An on-site 75-megawatt solar photovoltaic array broke ground in 2016 by Florida Power & Light Company, which combined with a network of solar rooftop arrays on commercial buildings to generate more energy than the city consumes, Babcock Ranch is the first solar-powered city in the United States.

According to Florida Power & Light chief development officer Eric Silagy, the photovoltaic solar plant to be built at Babcock Ranch will occupy rooftops throughout the city plus 400 acres of land. Babcock Ranch's solar power plant will connect to the main grid so a consistent energy supply can be maintained by importing power on overcast days and exporting it on sunny days. The objective of using a solar generator to power the city is a reduction in carbon emissions and dependence on oil, and to lower energy bills for residents, aided by proposed "smart home" energy efficiency technology. Residents and businesses utilize smart grid technology to monitor and control their energy consumption.

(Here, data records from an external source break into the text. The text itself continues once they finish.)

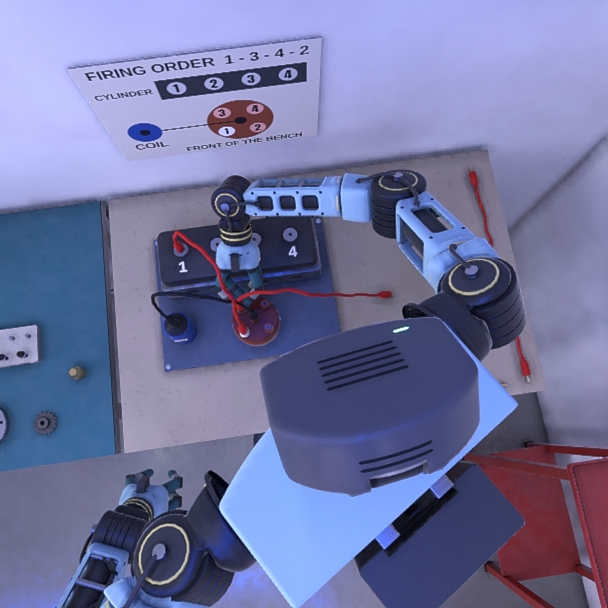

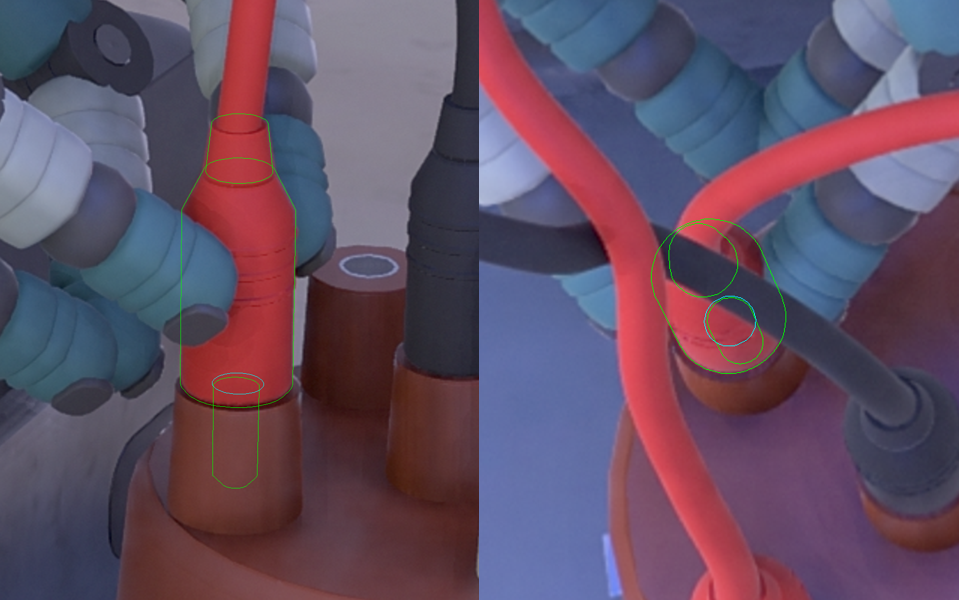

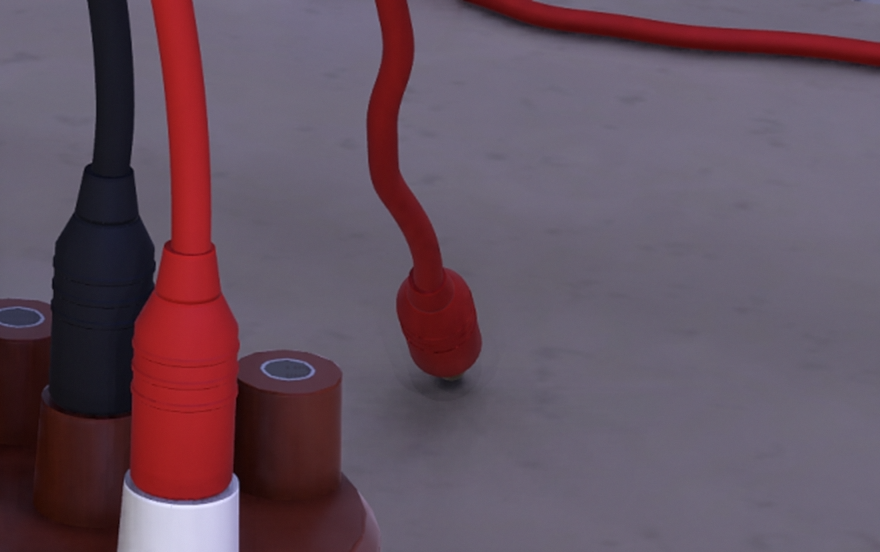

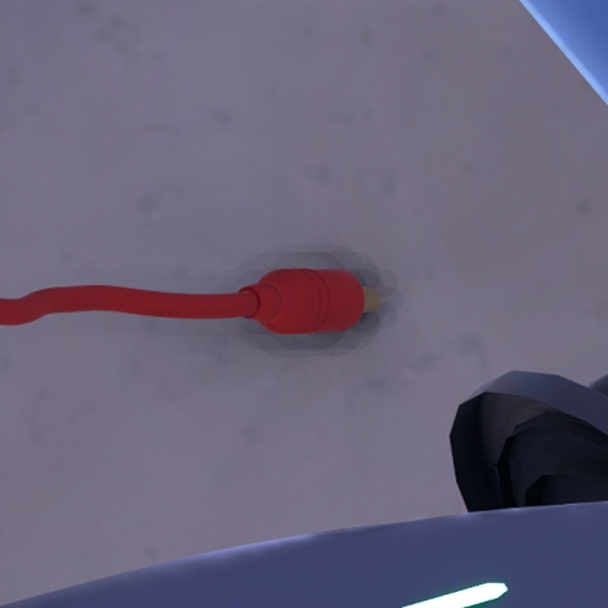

In November 2023, Tampa General Hospital announced a partnership to expand into Babcock Ranch.

==Nature preserve==
Approximately ninety percent of Babcock Ranch's total land remained undeveloped, including more than half of the area owned by developers Kitson & Partners, to be preserved as open space, nature reserves, or for agricultural use. The Babcock Ranch Preserve, which includes land owned by the State of Florida and by Lee County, covers eighty percent of the ranch's original approximately 91000 acres. The preserve is self-funding, with all operations supported by revenue from the publicly owned working ranch, the first and only of its type in Florida. The preserve was managed by Kitson & Partners until 2016, when a non-profit entity with board members appointed by the state took over. The state plans to continue business enterprises to maintain the publicly owned land as a nature reserve with accommodations for recreation, including hunting, camping, and hiking.